Right! Its actually taking them MORE effort to keep you separate than to just add you to their already established distribution list.  Whats worse is I'm sure its all a part of their smear campaign to make you look uninterested in your childs activity.  I'll tell you what, I go to every single thing held on my parenting time or not. Even classmates birthday parties if held in a public place as its in my order that I can and I've met all the other parents anyway thru the multitude of volunteer work Ive done to ensure that I see my child every day of her life even when shes with the N.  No matter what he says/does, everyone sees my ACTIONS, most importantly my child.  I don't care what anyone thinks of me but my daughter.

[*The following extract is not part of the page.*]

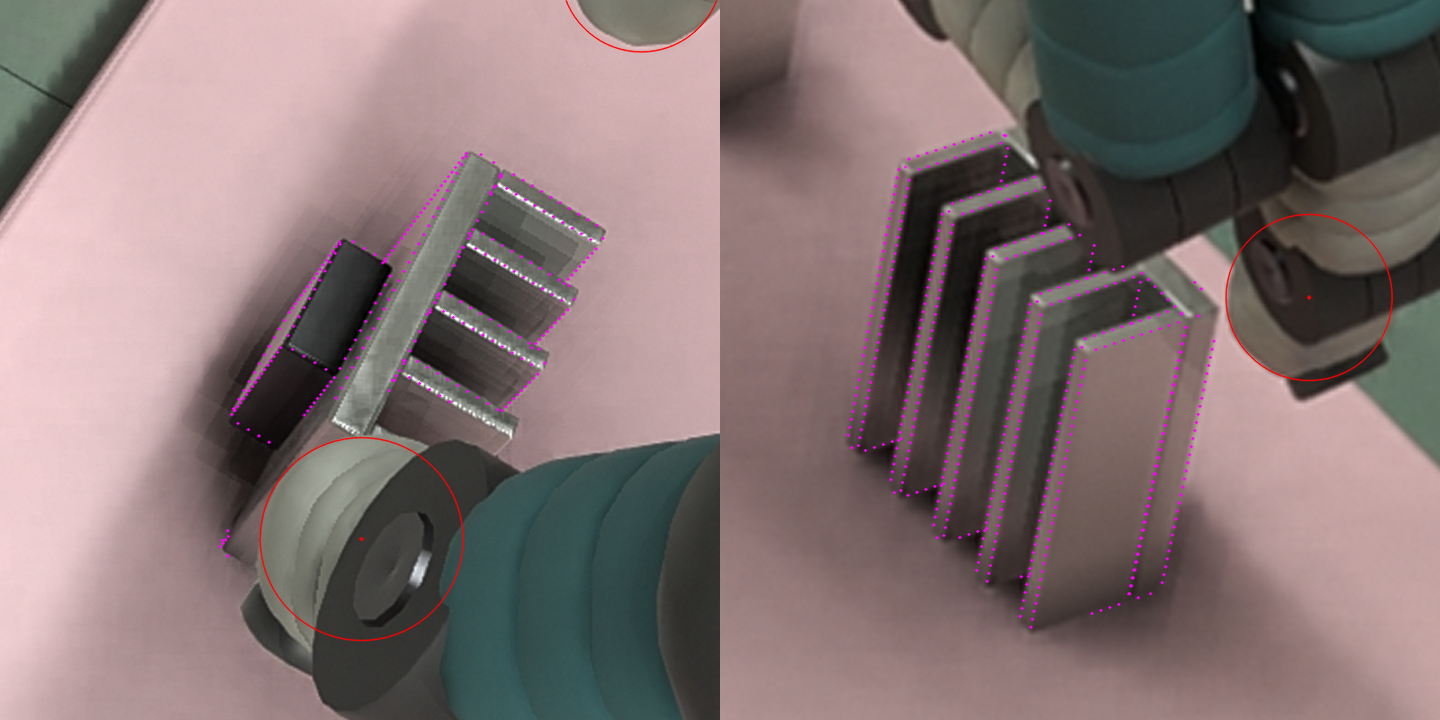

I can think back at several people ive come across in life that remind me of your ex's new wife and a lot of those around them wanted to see them eat a dirt sandwich but never did anything about it cause their antics didn't directly effect them so everyone just talked about it behind their back while the queen bee waked around thinking they had a tribe of minions hanging on their every word.  Reminds me of that movie "Mean Girls." 

Watch it...picture her as "Regina" for a good laugh.  You deserve one.

Associate of Daniel

Thanks.

Yeah. Nah. She has them all fooled.

I asked another parent about the dropbox thing. I told her I hadn't received the email u/npd exH sent to all the parents about it and she said she'd send it to me.

In the meantime I've asked u/npd exH to forward me the email.  But of course I haven't had a response.

So I guess I'll report it to the secretary of the club. But again, there's nothing they can do.

I intend to tell ds too. He's of an age now that I can let him know a few things.

AOD

bopper

You seem to be trying to do this all by yourself. I think at this point I would ask for help far and wide.  Contact the league and ask the coach coordinator how to have the coach give you the same info as the other parents.  Talk to each of the parents and ask what info they get because you aren't being given any. Let everyone know what is happening.

Associate of Daniel

I've thought of doing that. But pds are terrified of being exposed.  If I let everyone know, and ex and his Nwife find out, they'll likely remove Ds from the team.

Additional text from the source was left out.